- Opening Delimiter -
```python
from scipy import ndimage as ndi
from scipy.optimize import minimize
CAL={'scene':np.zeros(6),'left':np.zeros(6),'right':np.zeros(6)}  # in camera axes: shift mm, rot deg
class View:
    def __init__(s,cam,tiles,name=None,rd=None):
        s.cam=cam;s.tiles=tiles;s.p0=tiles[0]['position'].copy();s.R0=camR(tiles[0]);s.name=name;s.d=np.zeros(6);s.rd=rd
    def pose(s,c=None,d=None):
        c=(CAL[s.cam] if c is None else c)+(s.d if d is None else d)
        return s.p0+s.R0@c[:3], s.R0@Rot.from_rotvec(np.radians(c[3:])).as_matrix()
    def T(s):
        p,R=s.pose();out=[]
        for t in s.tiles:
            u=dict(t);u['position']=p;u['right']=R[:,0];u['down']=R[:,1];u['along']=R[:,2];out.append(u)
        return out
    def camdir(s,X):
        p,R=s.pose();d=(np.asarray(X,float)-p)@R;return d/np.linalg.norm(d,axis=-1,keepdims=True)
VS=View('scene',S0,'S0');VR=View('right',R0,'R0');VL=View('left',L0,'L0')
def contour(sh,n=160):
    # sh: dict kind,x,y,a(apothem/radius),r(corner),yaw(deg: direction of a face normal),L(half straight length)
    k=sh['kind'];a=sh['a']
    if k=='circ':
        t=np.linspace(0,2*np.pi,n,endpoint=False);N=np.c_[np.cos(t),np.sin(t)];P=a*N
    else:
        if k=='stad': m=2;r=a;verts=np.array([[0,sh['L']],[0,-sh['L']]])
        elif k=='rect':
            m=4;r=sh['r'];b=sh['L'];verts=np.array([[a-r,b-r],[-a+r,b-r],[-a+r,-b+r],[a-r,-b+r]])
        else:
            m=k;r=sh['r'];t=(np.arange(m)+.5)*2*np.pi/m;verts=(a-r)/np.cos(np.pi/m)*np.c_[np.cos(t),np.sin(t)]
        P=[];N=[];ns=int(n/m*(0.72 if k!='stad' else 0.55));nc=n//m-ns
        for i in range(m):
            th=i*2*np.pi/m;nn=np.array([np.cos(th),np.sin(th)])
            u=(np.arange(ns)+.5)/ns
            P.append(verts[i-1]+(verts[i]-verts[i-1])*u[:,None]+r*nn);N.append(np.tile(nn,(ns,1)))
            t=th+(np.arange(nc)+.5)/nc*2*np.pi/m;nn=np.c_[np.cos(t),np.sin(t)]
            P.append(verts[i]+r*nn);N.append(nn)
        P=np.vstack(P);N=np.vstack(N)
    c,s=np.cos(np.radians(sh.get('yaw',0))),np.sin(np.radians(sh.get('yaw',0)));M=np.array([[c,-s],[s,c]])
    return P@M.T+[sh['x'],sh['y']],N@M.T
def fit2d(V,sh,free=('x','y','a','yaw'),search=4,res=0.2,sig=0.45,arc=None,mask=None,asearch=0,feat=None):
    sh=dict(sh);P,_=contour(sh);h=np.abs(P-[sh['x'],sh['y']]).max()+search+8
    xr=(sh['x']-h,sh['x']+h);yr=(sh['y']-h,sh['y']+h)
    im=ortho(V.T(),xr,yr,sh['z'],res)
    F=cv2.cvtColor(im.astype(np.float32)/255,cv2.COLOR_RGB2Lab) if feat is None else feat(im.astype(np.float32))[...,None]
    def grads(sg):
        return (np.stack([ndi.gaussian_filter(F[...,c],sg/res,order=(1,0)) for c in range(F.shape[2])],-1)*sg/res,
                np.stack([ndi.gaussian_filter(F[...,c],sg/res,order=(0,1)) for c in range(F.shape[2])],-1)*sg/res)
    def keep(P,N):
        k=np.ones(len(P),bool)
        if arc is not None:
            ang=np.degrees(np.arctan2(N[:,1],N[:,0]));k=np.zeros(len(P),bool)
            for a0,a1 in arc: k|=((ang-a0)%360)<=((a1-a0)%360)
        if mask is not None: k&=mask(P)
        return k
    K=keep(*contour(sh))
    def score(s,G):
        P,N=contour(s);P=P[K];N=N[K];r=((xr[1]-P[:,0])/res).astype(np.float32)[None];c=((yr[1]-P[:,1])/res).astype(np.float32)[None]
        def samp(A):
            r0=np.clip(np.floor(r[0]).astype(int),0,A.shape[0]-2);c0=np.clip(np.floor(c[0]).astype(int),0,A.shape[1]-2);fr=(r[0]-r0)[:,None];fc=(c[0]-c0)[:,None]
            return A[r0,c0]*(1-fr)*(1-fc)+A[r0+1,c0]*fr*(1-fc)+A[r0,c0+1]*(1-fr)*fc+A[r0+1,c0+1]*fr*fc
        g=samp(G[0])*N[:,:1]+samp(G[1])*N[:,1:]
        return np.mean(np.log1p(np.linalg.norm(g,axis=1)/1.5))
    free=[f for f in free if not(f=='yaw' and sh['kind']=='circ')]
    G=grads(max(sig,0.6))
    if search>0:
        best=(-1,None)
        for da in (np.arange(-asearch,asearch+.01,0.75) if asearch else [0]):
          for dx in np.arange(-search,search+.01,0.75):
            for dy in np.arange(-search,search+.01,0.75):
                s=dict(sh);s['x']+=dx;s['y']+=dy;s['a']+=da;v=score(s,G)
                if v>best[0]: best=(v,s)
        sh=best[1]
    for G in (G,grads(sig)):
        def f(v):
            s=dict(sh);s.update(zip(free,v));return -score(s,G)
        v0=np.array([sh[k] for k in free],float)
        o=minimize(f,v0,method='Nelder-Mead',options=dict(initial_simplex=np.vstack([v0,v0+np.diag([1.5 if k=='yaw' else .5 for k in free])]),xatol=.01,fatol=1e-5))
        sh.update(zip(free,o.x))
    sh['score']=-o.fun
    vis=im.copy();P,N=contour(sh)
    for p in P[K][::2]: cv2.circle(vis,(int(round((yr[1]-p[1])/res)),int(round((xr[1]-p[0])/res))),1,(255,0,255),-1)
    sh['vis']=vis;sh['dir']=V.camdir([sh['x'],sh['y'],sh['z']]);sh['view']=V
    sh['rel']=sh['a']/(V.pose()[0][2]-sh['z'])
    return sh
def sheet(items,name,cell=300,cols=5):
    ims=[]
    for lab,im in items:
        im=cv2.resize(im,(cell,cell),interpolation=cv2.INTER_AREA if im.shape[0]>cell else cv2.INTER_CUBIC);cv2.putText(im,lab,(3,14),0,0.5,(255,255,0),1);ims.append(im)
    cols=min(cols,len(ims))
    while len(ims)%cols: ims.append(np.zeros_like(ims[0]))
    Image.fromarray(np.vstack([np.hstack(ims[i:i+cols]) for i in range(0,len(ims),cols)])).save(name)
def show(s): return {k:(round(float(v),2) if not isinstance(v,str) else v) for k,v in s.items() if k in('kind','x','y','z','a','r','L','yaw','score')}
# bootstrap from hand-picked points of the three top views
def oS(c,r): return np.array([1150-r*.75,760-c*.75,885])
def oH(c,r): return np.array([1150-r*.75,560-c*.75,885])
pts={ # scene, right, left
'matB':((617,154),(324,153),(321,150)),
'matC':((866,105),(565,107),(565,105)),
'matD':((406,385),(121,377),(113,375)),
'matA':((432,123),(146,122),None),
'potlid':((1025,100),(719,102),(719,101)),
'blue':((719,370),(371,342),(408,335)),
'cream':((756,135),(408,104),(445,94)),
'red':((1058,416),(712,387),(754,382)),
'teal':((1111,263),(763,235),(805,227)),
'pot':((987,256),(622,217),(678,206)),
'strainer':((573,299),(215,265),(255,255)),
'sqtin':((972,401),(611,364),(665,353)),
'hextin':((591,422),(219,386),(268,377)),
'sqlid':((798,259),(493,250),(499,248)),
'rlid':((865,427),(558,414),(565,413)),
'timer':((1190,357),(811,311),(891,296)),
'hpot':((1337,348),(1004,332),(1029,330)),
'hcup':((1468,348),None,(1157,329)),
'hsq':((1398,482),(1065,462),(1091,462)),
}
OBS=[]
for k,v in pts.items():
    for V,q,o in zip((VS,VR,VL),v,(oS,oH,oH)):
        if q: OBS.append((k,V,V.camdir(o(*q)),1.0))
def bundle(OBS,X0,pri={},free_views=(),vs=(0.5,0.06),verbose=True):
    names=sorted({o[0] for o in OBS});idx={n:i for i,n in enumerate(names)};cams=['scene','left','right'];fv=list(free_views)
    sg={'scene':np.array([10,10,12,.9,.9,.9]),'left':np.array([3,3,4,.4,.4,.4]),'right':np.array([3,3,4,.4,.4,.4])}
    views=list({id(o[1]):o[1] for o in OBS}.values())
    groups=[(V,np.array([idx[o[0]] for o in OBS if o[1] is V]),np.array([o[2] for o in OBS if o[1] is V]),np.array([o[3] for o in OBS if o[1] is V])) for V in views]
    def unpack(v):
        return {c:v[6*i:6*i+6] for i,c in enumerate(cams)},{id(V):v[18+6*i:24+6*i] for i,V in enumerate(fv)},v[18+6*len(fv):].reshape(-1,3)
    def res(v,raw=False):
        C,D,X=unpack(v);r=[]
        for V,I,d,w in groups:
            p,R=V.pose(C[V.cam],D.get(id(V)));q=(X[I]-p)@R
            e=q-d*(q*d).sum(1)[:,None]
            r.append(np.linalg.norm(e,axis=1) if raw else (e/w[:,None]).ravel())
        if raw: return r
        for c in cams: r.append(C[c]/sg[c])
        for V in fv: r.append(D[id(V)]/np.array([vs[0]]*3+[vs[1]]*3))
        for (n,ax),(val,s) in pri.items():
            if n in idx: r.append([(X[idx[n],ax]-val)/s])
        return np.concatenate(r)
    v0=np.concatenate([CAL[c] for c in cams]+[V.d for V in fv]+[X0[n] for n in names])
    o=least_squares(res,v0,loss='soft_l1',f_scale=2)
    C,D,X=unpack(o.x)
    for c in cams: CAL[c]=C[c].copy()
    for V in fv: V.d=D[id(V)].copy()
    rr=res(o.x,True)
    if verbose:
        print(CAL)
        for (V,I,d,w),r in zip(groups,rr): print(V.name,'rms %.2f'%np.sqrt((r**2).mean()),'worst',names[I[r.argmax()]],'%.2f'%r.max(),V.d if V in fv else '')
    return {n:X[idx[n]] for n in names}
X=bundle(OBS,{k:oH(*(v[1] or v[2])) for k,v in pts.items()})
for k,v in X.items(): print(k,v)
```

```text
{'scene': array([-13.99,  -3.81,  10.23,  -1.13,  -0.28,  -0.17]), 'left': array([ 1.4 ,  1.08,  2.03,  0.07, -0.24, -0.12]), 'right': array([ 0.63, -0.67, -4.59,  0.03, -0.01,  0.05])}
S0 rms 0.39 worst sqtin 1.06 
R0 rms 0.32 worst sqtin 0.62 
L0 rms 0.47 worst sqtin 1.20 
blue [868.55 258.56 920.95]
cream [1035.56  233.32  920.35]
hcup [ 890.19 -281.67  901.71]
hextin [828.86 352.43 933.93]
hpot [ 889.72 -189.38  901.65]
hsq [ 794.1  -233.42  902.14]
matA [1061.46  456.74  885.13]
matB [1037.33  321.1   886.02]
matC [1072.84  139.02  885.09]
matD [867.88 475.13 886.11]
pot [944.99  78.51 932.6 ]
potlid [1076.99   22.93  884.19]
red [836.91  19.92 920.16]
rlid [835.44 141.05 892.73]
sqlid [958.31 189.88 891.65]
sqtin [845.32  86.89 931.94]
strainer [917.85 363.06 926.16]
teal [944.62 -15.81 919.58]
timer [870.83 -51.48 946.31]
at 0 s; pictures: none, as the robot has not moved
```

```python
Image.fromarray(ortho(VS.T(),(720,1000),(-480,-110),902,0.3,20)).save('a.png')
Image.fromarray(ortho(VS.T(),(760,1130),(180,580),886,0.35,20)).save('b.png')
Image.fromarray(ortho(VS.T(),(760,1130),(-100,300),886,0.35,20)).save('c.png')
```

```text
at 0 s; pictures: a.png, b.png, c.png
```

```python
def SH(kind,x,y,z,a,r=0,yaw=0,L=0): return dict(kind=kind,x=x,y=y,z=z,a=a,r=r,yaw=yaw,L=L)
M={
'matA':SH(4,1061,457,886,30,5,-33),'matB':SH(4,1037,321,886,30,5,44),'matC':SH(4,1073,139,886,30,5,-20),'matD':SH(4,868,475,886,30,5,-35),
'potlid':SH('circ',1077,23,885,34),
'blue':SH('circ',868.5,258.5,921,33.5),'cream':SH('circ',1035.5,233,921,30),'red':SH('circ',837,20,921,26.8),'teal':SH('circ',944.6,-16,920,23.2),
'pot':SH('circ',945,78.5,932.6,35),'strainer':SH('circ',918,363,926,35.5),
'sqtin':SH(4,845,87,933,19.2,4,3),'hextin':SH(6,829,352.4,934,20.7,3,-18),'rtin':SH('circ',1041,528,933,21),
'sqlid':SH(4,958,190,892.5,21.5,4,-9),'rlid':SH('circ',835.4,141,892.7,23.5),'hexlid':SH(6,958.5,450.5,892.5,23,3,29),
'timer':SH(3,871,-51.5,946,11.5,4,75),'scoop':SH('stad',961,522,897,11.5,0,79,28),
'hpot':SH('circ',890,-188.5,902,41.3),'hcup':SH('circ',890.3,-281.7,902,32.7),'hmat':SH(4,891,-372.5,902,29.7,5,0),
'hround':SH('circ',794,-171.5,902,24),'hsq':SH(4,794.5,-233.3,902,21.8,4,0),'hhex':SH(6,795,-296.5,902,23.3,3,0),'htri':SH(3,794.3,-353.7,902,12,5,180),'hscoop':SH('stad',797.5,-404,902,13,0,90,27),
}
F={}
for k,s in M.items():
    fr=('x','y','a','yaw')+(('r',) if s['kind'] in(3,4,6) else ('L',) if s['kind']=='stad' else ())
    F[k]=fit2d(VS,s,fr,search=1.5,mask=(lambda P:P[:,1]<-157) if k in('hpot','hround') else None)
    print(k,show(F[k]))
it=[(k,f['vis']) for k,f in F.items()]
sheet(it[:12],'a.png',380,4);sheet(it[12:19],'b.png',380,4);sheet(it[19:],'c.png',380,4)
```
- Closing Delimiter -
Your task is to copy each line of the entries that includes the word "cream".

'cream':((756,135),(408,104),(445,94)),
cream [1035.56  233.32  920.35]
'blue':SH('circ',868.5,258.5,921,33.5),'cream':SH('circ',1035.5,233,921,30),'red':SH('circ',837,20,921,26.8),'teal':SH('circ',944.6,-16,920,23.2),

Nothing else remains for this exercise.